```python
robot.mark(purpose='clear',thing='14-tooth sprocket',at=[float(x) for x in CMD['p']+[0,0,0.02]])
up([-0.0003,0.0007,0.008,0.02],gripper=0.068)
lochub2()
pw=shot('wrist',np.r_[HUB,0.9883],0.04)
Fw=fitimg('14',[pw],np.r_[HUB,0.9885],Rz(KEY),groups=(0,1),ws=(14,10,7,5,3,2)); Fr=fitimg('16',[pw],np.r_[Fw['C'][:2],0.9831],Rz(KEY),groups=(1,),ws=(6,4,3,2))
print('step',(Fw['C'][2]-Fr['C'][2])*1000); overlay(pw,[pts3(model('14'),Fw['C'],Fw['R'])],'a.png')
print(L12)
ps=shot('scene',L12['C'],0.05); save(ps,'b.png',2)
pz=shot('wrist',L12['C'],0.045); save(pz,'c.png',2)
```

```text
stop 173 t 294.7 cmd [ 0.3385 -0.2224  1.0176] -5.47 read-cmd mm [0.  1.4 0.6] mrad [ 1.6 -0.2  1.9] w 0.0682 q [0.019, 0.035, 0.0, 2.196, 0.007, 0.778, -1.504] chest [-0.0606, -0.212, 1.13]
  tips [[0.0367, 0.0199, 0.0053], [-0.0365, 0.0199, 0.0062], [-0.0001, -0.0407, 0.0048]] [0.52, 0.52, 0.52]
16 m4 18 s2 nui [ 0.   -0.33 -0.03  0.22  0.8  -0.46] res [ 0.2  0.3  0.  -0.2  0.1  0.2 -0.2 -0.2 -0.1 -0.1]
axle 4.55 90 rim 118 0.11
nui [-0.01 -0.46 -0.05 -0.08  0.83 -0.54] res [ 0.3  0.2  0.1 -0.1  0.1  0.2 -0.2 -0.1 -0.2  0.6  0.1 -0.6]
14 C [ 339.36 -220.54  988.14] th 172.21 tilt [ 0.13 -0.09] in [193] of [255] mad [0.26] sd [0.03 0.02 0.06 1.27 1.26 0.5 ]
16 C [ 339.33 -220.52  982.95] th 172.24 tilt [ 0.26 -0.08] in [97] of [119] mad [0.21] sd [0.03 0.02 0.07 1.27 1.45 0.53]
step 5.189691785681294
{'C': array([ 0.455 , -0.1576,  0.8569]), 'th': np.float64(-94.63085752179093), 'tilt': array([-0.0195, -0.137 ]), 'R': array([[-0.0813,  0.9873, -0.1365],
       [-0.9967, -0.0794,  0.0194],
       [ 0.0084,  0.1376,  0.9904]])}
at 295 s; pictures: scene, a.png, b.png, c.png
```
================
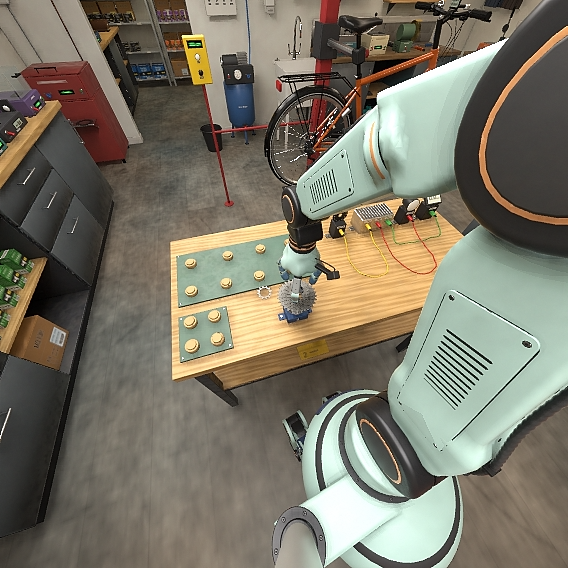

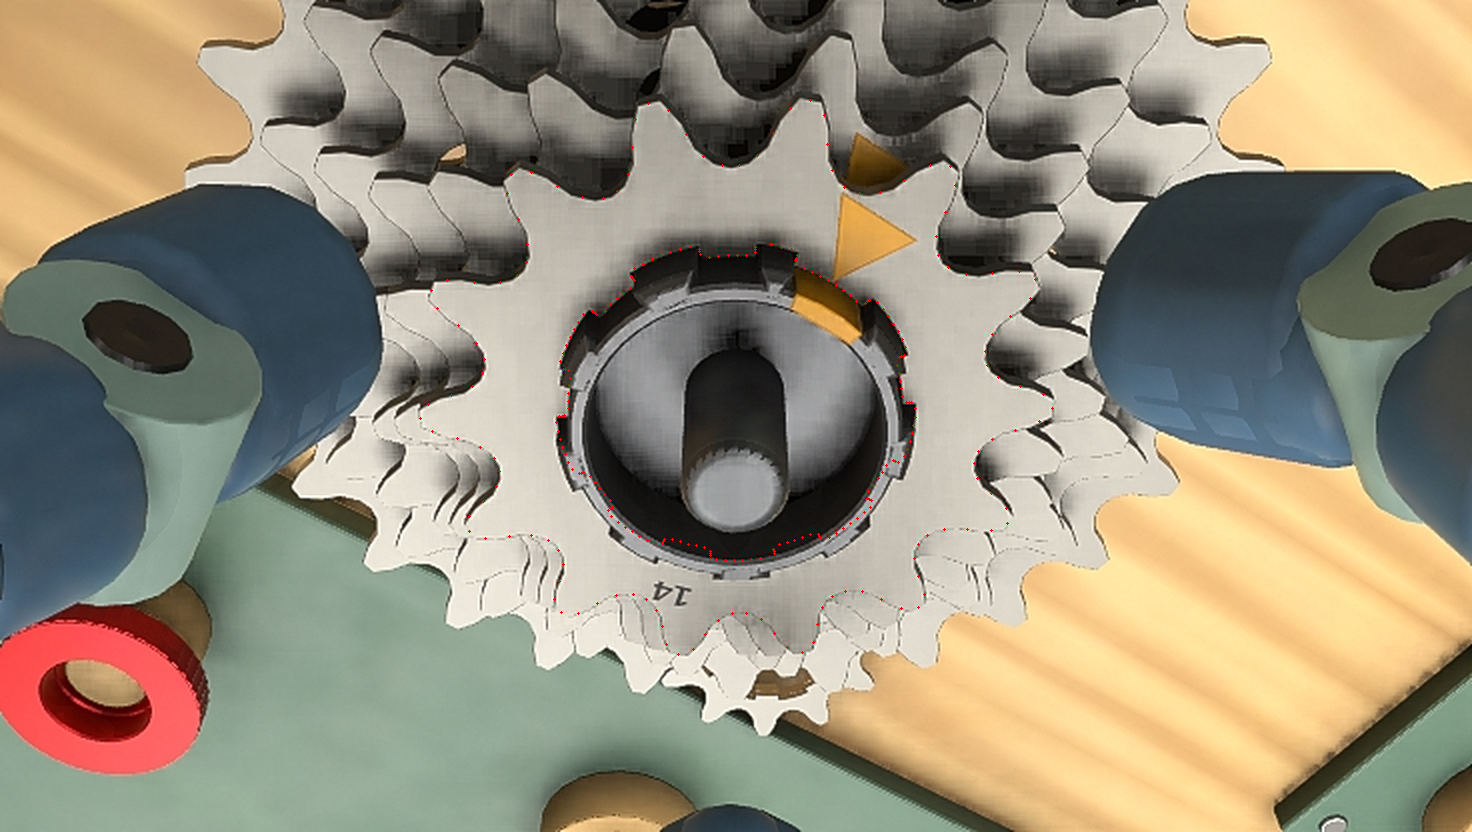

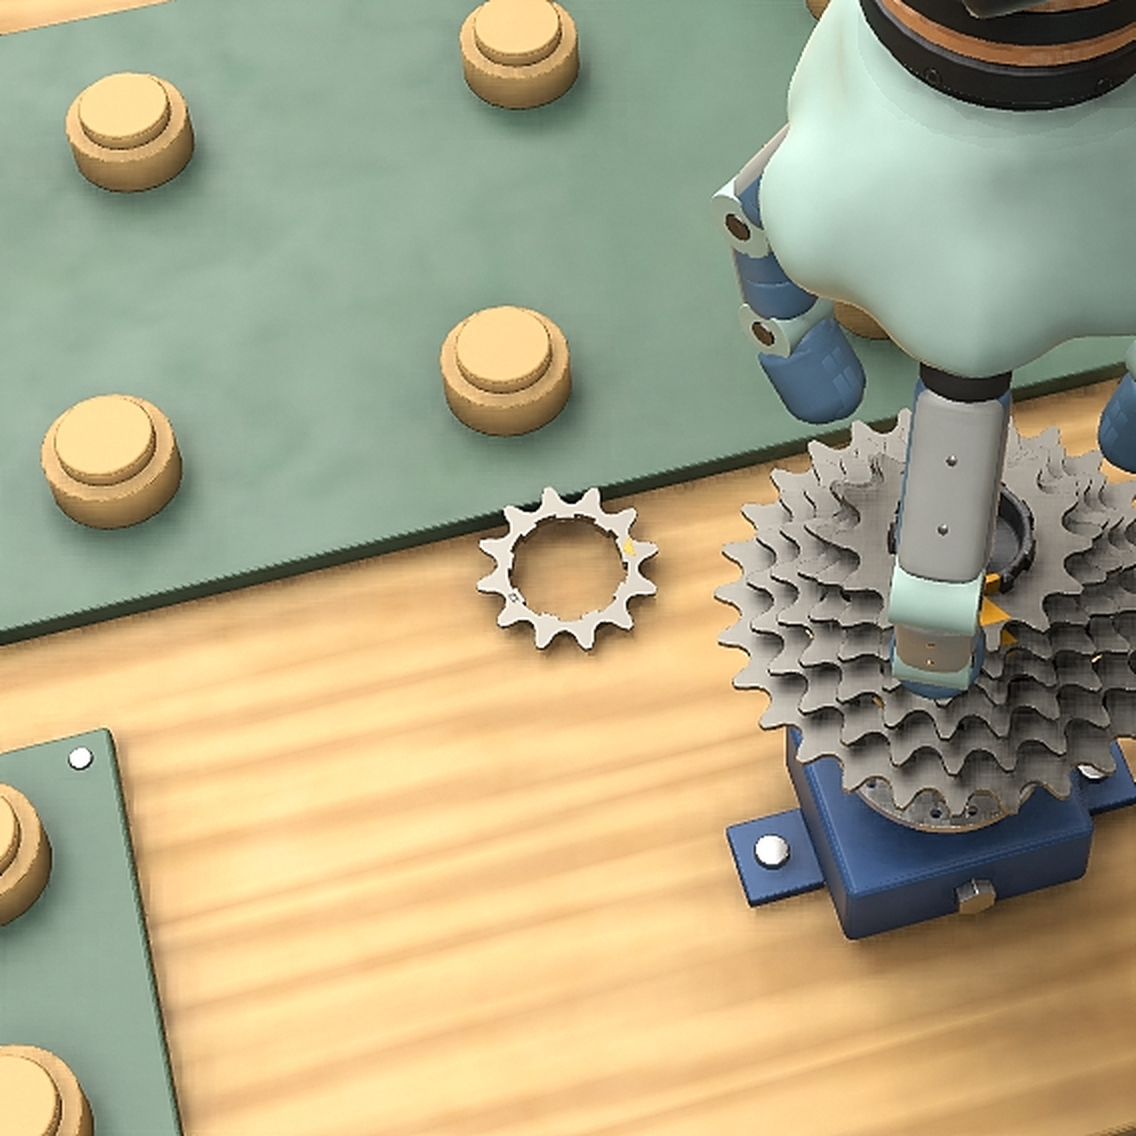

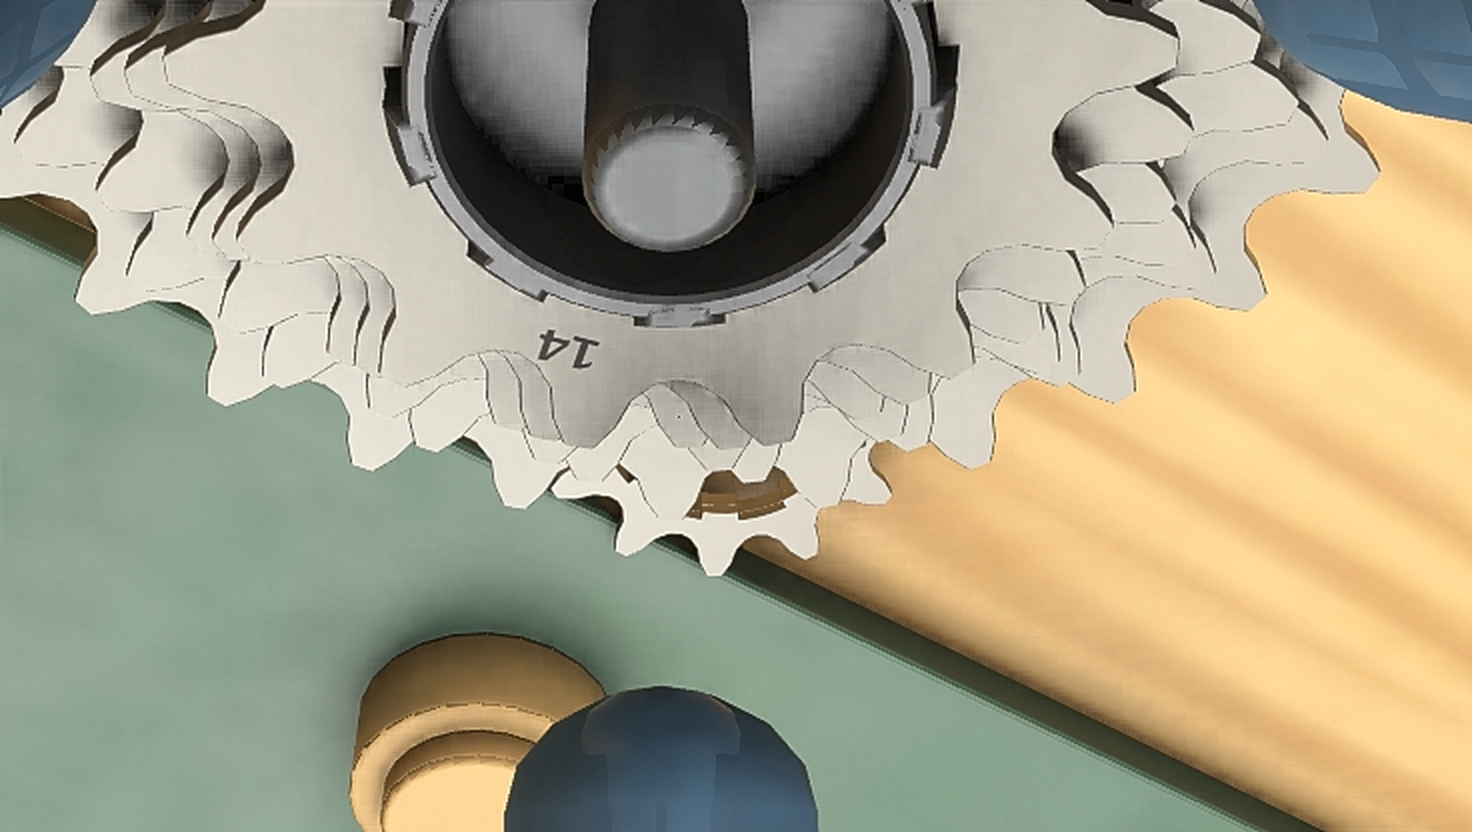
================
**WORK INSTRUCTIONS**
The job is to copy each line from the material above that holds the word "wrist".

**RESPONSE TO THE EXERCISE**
pw=shot('wrist',np.r_[HUB,0.9883],0.04)
pz=shot('wrist',L12['C'],0.045); save(pz,'c.png',2)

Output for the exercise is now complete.